The difference between coaching a club and the national team?

“There is a big difference. The club coach, as well as managing the group, has the power to change or improve the player, because you work with them every day. Beyond the results on the field, which are important, you can also show your work by enhancing and increasing the value of the players in your squad. Especially in Switzerland today you have to play football to achieve sporting goals that give you income, but above all you have to enhance the youth sector so that they can enter the major teams and can be sold abroad bringing resources to the club.”

 

And in the national team?

“Players arrive but you can’t change them. Your role is mainly in management. In just a few days you have to be clear on how to make them play at their best. You have to be, above all, a good tactical strategist. Understand the weaknesses of the opponent, know how you want your team to play and dress them in their best clothes.”

 

What is your opinion of the European Championships?

“Positive, because we achieved a result that had been expected for years, reaching the quarter-finals after knocking out the world champions France. And versus Spain we went out of the tournament, but with our heads held high. You can accept defeat if you know that you have put all your energy and skills into it. And the team, after a first moment of adjustment, I must say that they really gave everything.”

 

Has the touring formula, which has seen you grind out kilometres between matches more than others, also played a role? 

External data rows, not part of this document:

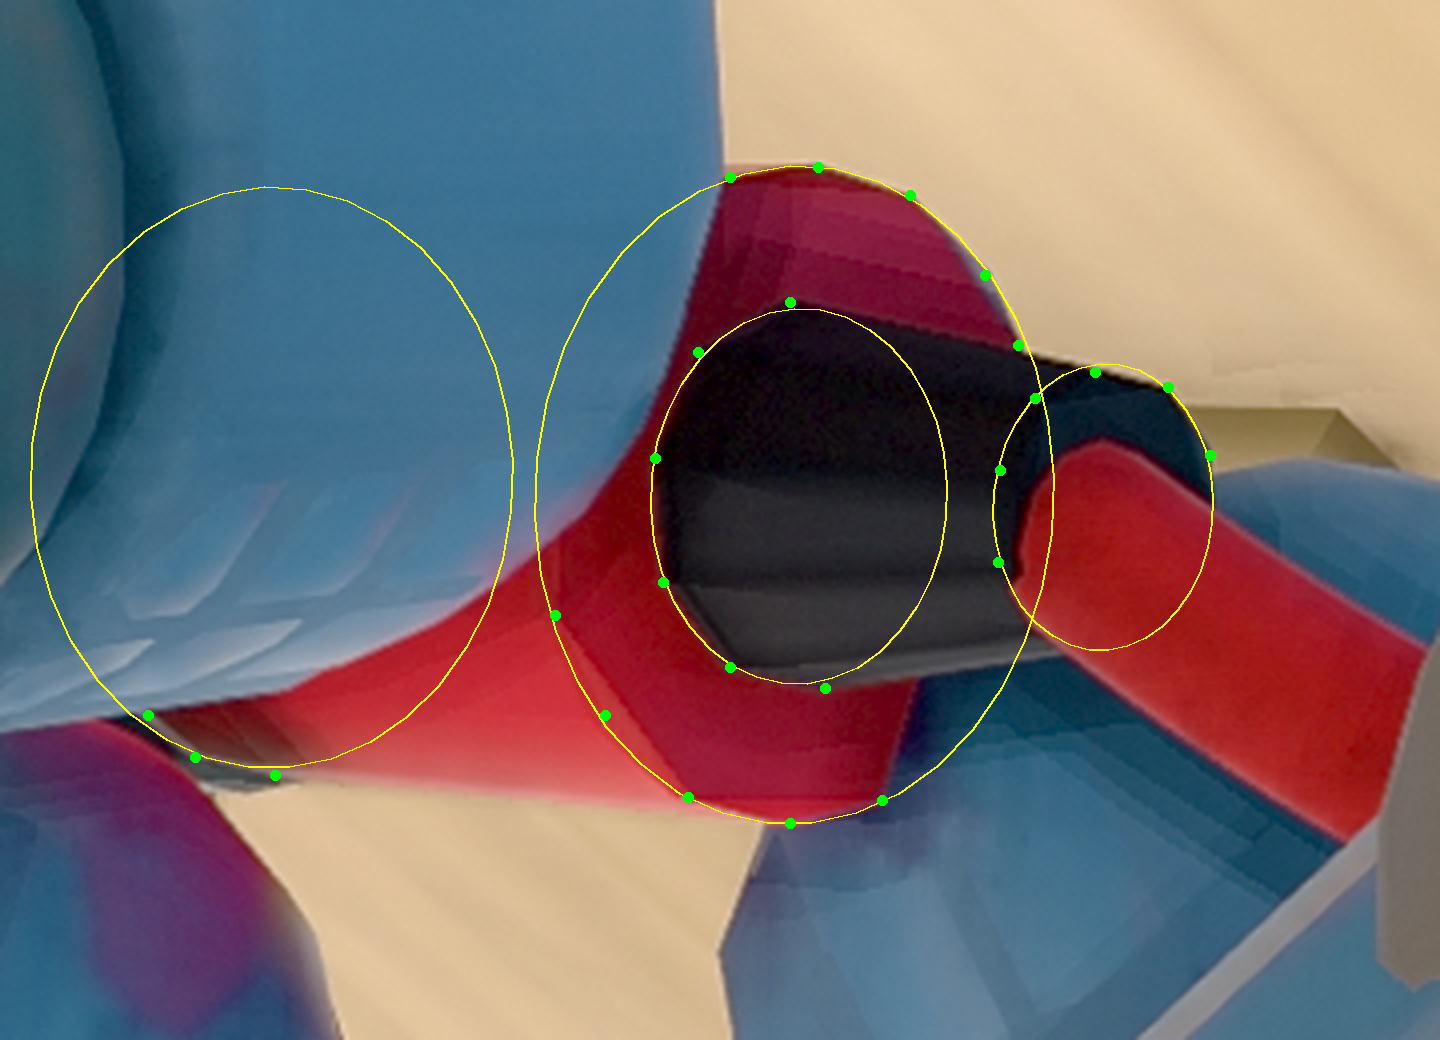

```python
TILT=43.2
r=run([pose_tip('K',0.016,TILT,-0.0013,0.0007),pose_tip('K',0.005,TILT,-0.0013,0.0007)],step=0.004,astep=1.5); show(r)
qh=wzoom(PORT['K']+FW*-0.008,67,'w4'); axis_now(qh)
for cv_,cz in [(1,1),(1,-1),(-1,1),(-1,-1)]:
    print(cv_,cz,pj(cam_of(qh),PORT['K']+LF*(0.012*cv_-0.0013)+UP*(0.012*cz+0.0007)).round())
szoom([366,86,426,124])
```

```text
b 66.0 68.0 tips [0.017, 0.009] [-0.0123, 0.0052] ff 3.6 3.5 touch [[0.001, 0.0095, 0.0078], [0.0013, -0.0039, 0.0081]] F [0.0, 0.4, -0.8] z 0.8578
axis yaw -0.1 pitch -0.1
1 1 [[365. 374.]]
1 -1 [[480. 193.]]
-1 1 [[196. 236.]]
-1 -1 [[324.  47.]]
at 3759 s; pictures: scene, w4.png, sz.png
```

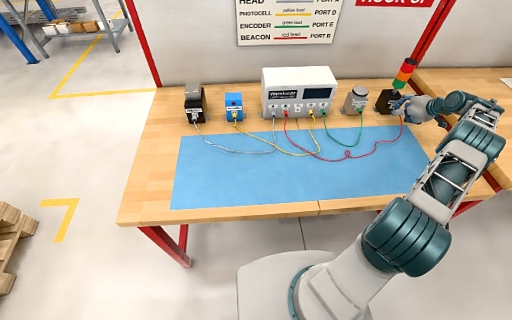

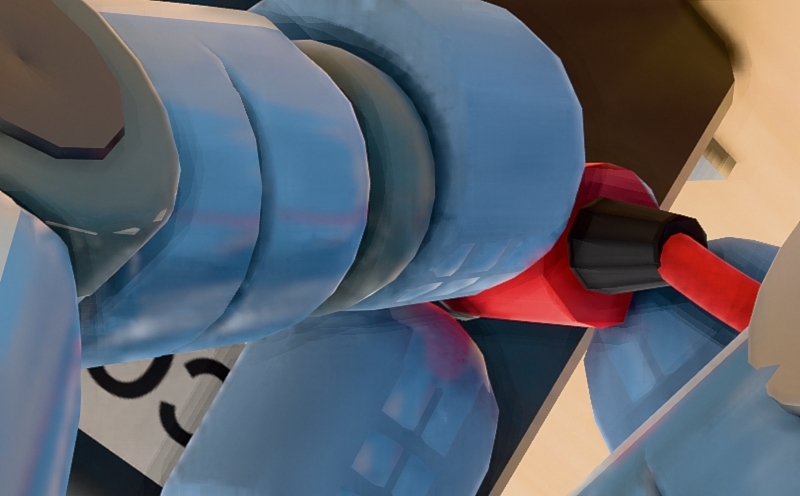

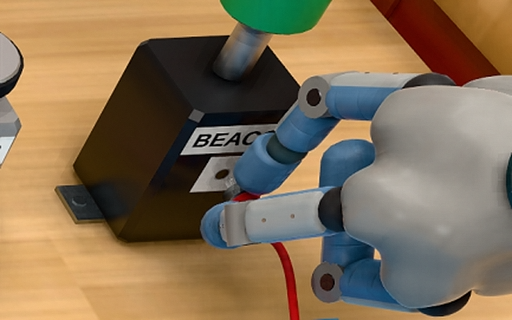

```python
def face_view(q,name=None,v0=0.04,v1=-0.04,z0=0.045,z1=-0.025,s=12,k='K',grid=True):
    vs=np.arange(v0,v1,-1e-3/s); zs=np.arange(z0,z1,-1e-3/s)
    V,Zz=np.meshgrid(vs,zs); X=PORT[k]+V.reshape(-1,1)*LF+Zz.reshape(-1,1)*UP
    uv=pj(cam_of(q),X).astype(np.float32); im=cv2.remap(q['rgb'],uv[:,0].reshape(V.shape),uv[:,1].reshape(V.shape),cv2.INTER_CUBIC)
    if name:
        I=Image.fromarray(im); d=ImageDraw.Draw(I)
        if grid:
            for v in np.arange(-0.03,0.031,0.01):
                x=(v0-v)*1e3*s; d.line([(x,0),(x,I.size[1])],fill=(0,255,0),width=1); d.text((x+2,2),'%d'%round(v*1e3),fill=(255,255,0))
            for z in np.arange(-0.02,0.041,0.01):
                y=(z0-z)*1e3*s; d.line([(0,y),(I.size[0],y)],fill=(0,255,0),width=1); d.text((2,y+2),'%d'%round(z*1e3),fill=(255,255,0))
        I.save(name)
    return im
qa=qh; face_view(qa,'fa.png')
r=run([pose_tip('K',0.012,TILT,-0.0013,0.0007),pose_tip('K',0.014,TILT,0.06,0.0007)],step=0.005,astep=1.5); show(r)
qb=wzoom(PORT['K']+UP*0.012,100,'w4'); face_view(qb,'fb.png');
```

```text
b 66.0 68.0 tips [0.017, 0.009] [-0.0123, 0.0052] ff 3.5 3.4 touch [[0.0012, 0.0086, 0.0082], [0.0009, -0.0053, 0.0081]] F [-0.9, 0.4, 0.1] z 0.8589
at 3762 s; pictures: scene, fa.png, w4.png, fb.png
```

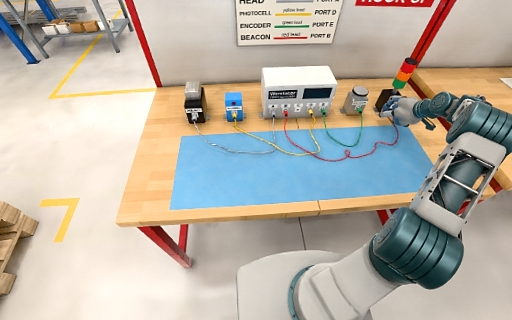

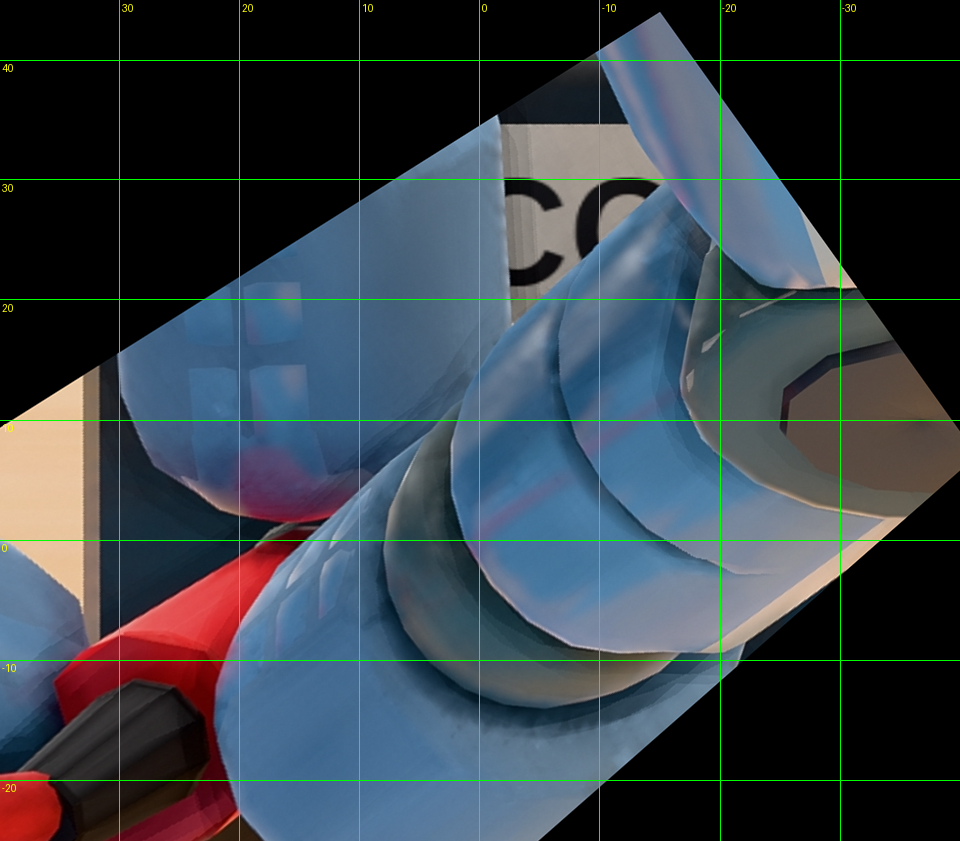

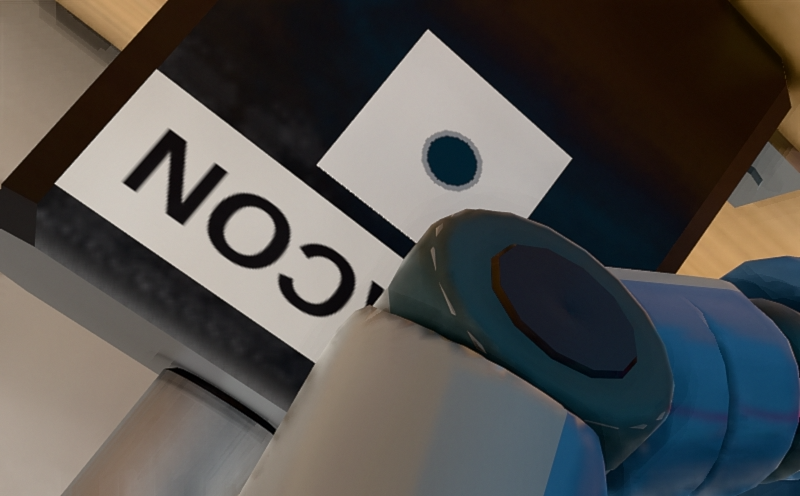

“It’s a fact. We have never said this, because we did not want to trigger justification mechanisms in case of negative results, but in the end, if you look at the semi-finalists, you discover that they are the teams that have travelled the least, then obviously they have been good. You can also make a formula in which you play in several countries, but they can’t be 2,000 kilometres away, with trips like the one to Baku, moving a group of 50 people, with changes in climate and time zones.”

 

Now a new course begins.

“Petkovic has carried out a project that has produced very interesting football with constant additions of valuable youngsters. Now Yakin arrives full of experience of great international success with Basel, I think no one has brought a Swiss club so far in Europe. He also knows the national team environment, having made around 50 appearances as a player in the past. He will undoubtedly continue the work he has done in recent years.

After all, Tami revealed the secret to doing this - put people at the centre, manage relationships, create a healthy and positive environment, using a few good engineering rules.”

20210526 Training 0010

Pierluigi Tami
Year of birth: 1961
Profession: director of the SFA national teams

 

Trained as a sportsman with Tenero, he then wore the jerseys of Chiasso, Locarno, Bellinzona and Lugano. In 1994 he bade farewell to football. In the Nineties he started his career as a trainer in Gordola, then in Lugano as deputy and youth teams’ trainer. After a parenthesis on the bench of Locarno, he came back on the Ceresio’s shores to train the first team. In 2003 he entered the national team. He led the Under 21 team to the European final and the Olympic tournament. From 2015 to 2018 he returned to coaching clubs: first Grasshoppers and then Lugano. Since 2019 he has been director of the national teams of Switzerland. The sporting activity has long been side by side with the professional one with an engineering firm that became over the years from Tami e Associati to Tami e Cometta, and then merged into IFEC.